她身体也一直处于极度紧绷状态,像随时准备去阻止眼前的暴行,她是这么想的,也是这么做的,但环绕过她纤腰的胳膊犹如铁环,让她一步也离不开拉波波斯的身边。
跟在姬冬赢身后的顾书同尽量不去看那些血腥的画面,自己都已经是泥菩萨过江了,哪还有心思去管非洲的黑人兄弟,再说就是想管也没有这个能力管。
他目光尽可能直视前方,前方当然是他的小公主了,不过现在这露肩白衣一穿,高跟鞋一踩,公主顿时变成天使。
虽然在后面看不到她的表情,但愤怒是可以用肢体语言表达的,回想起她一挑六的那战斗场面,顾书同觉得她没准还是个战斗天使。
姬冬赢穿的连衣裙是真丝的,在正午的的阳光下,里面啥都没穿的赤裸胴体若隐若现,那婀娜多姿的身体曲线仿佛是流动的音符,在浑然天成中给人带来极为美妙的视觉享受,顾书同觉得那包裹的白衣中的迷人胴体对治愈自己恶心呕吐、烦闷不适的功效不下于楚南嘉那雪白的乳房,同时也给他在这人间地狱里昂首阔步前行的勇气。
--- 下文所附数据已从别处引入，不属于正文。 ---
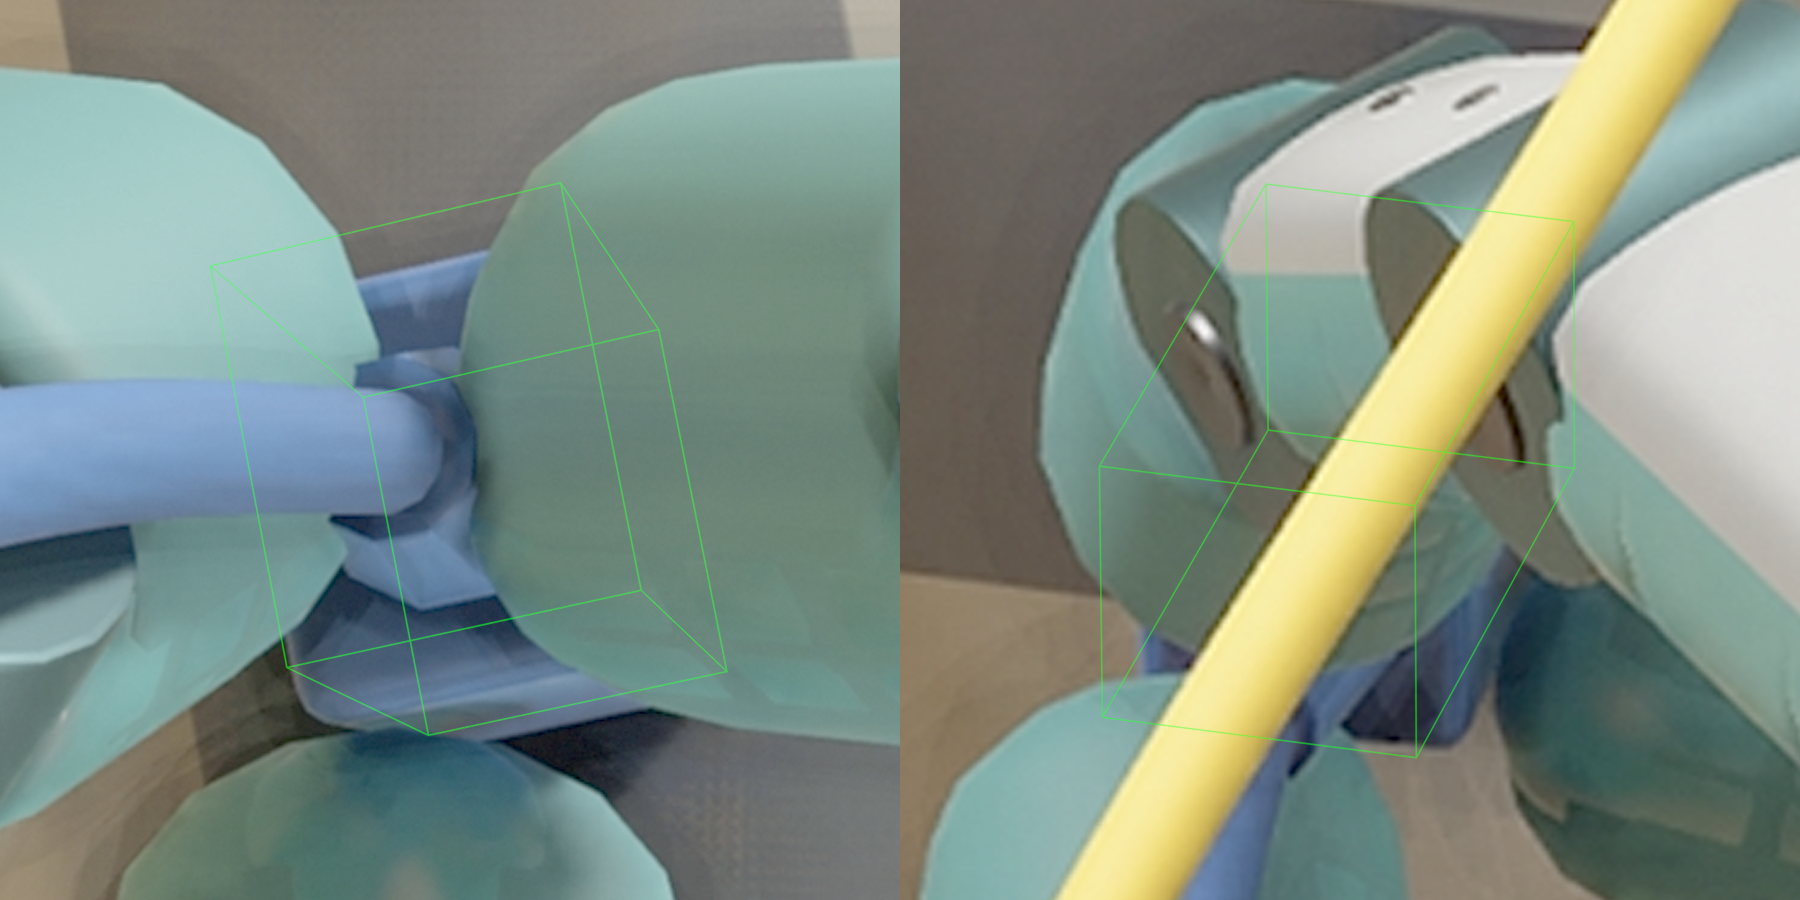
唯一令人感到不适的是两条鼻涕虫一样的粘稠之物从上往下爬到她小腿内侧,本来她穿上高跟鞋后,那玉石般的小腿线条如诗如画,那妙到毫巅的弧度,让人拍案叫绝,但那两条鼻涕虫完全破坏了那极致的美感,让顾书同有种如芒在背、如鲠在喉般难受。
在拉波斯搂着姬冬赢驻足观看一处暴民对图西族集体屠杀时,实在感到忍无可忍的顾成书同“噗通”一下跪在姬冬赢的身后。
他并拢双臂插进姬冬赢小腿间,然后分开胳膊,迷彩服的袖子从那鼻涕虫的下方开始往上抹,一直往上抹到大腿中段再使劲往下抹,这样迅速来回三次,他将胳膊从小腿间缩了回来,若无其事地站了起来拍拍身上的灰尘。
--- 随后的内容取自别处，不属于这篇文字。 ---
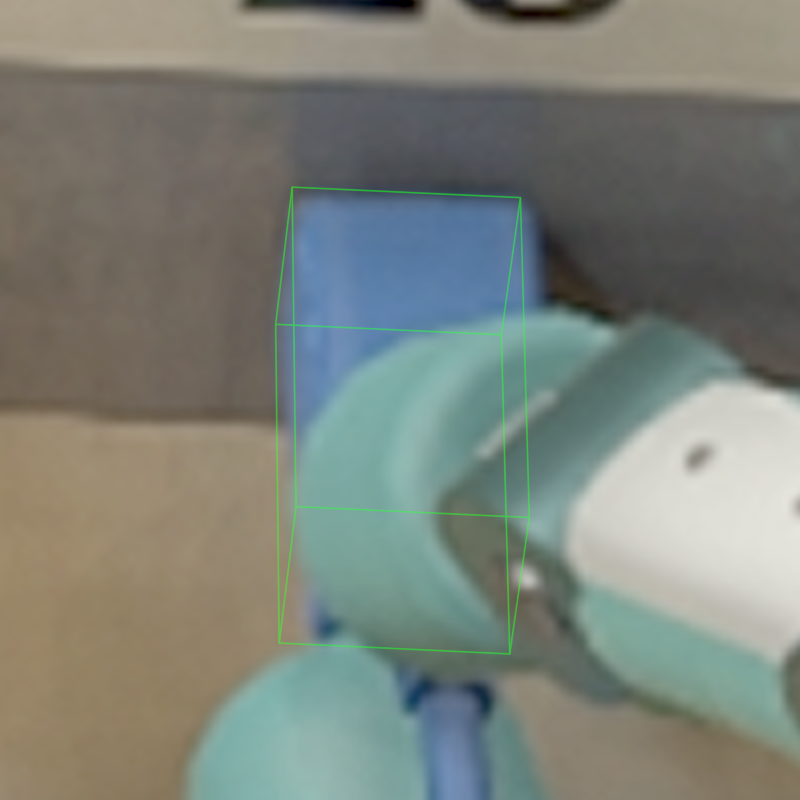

拉波斯回过饶有兴趣地回头看着他这个举动,他并没有阻止,还在顾书同起身后说了句:“顾先生,看不出你还是不错的护花使者嘛。”姬冬赢没有回头,但挺得如标枪般笔直的身体在顾书同擦拭那些从阴道里流出的秽物时有过不易察觉的微微颤抖。
走了约半个小时,远远看到一幢深色建筑物,那是吉赛尼市的警察局,门口站着不少警察,虽然他们对发生在吉赛尼市的暴行视若无睹,但警局周围的杀戮明显要比别的地方少很多。